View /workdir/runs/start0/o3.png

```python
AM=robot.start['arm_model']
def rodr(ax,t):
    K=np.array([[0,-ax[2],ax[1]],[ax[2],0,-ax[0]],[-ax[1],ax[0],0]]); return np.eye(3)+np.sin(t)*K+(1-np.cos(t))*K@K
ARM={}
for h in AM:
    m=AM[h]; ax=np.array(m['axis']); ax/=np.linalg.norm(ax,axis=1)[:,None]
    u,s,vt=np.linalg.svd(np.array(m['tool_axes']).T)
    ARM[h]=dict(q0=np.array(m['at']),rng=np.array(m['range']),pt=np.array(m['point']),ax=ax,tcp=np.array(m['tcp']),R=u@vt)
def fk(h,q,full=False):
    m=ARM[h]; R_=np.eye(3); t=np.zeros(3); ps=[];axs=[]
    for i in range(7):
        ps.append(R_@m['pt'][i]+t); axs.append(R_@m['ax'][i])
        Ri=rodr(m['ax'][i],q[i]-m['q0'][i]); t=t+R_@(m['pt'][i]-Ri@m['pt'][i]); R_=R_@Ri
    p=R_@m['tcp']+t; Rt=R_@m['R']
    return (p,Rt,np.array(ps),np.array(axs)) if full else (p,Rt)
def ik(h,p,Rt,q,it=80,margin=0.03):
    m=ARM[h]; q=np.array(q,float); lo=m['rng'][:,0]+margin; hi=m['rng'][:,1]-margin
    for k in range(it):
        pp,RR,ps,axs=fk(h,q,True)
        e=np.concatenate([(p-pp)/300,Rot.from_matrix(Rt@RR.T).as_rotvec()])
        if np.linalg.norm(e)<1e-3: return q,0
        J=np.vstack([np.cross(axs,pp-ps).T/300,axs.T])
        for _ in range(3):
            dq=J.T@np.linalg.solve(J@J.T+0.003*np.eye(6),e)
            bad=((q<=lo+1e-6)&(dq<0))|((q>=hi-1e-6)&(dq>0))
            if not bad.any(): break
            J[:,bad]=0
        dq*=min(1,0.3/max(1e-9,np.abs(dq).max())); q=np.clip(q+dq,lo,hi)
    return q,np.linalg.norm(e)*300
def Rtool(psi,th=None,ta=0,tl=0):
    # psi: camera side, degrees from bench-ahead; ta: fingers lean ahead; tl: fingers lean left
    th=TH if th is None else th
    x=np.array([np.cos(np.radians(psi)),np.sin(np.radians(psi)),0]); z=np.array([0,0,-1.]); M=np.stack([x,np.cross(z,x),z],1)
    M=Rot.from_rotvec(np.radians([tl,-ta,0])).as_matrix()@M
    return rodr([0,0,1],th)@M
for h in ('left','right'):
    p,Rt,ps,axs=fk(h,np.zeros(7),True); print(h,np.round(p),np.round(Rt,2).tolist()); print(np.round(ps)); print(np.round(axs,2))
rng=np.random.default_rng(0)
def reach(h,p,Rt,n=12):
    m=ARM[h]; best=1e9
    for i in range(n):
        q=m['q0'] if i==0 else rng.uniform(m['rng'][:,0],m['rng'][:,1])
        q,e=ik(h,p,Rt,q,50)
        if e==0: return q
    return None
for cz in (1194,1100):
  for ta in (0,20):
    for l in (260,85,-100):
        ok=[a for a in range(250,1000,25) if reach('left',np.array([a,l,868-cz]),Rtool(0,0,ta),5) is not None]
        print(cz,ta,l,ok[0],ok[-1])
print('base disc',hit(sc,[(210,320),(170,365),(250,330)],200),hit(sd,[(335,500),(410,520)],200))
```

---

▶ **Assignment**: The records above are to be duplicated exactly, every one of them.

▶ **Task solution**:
View /workdir/runs/start0/o3.png

```python
AM=robot.start['arm_model']
def rodr(ax,t):
    K=np.array([[0,-ax[2],ax[1]],[ax[2],0,-ax[0]],[-ax[1],ax[0],0]]); return np.eye(3)+np.sin(t)*K+(1-np.cos(t))*K@K
ARM={}
for h in AM:
    m=AM[h]; ax=np.array(m['axis']); ax/=np.linalg.norm(ax,axis=1)[:,None]
    u,s,vt=np.linalg.svd(np.array(m['tool_axes']).T)
    ARM[h]=dict(q0=np.array(m['at']),rng=np.array(m['range']),pt=np.array(m['point']),ax=ax,tcp=np.array(m['tcp']),R=u@vt)
def fk(h,q,full=False):
    m=ARM[h]; R_=np.eye(3); t=np.zeros(3); ps=[];axs=[]
    for i in range(7):
        ps.append(R_@m['pt'][i]+t); axs.append(R_@m['ax'][i])
        Ri=rodr(m['ax'][i],q[i]-m['q0'][i]); t=t+R_@(m['pt'][i]-Ri@m['pt'][i]); R_=R_@Ri
    p=R_@m['tcp']+t; Rt=R_@m['R']
    return (p,Rt,np.array(ps),np.array(axs)) if full else (p,Rt)
def ik(h,p,Rt,q,it=80,margin=0.03):
    m=ARM[h]; q=np.array(q,float); lo=m['rng'][:,0]+margin; hi=m['rng'][:,1]-margin
    for k in range(it):
        pp,RR,ps,axs=fk(h,q,True)
        e=np.concatenate([(p-pp)/300,Rot.from_matrix(Rt@RR.T).as_rotvec()])
        if np.linalg.norm(e)<1e-3: return q,0
        J=np.vstack([np.cross(axs,pp-ps).T/300,axs.T])
        for _ in range(3):
            dq=J.T@np.linalg.solve(J@J.T+0.003*np.eye(6),e)
            bad=((q<=lo+1e-6)&(dq<0))|((q>=hi-1e-6)&(dq>0))
            if not bad.any(): break
            J[:,bad]=0
        dq*=min(1,0.3/max(1e-9,np.abs(dq).max())); q=np.clip(q+dq,lo,hi)
    return q,np.linalg.norm(e)*300
def Rtool(psi,th=None,ta=0,tl=0):
    # psi: camera side, degrees from bench-ahead; ta: fingers lean ahead; tl: fingers lean left
    th=TH if th is None else th
    x=np.array([np.cos(np.radians(psi)),np.sin(np.radians(psi)),0]); z=np.array([0,0,-1.]); M=np.stack([x,np.cross(z,x),z],1)
    M=Rot.from_rotvec(np.radians([tl,-ta,0])).as_matrix()@M
    return rodr([0,0,1],th)@M
for h in ('left','right'):
    p,Rt,ps,axs=fk(h,np.zeros(7),True); print(h,np.round(p),np.round(Rt,2).tolist()); print(np.round(ps)); print(np.round(axs,2))
rng=np.random.default_rng(0)
def reach(h,p,Rt,n=12):
    m=ARM[h]; best=1e9
    for i in range(n):
        q=m['q0'] if i==0 else rng.uniform(m['rng'][:,0],m['rng'][:,1])
        q,e=ik(h,p,Rt,q,50)
        if e==0: return q
    return None
for cz in (1194,1100):
  for ta in (0,20):
    for l in (260,85,-100):
        ok=[a for a in range(250,1000,25) if reach('left',np.array([a,l,868-cz]),Rtool(0,0,ta),5) is not None]
        print(cz,ta,l,ok[0],ok[-1])
print('base disc',hit(sc,[(210,320),(170,365),(250,330)],200),hit(sd,[(335,500),(410,520)],200))
```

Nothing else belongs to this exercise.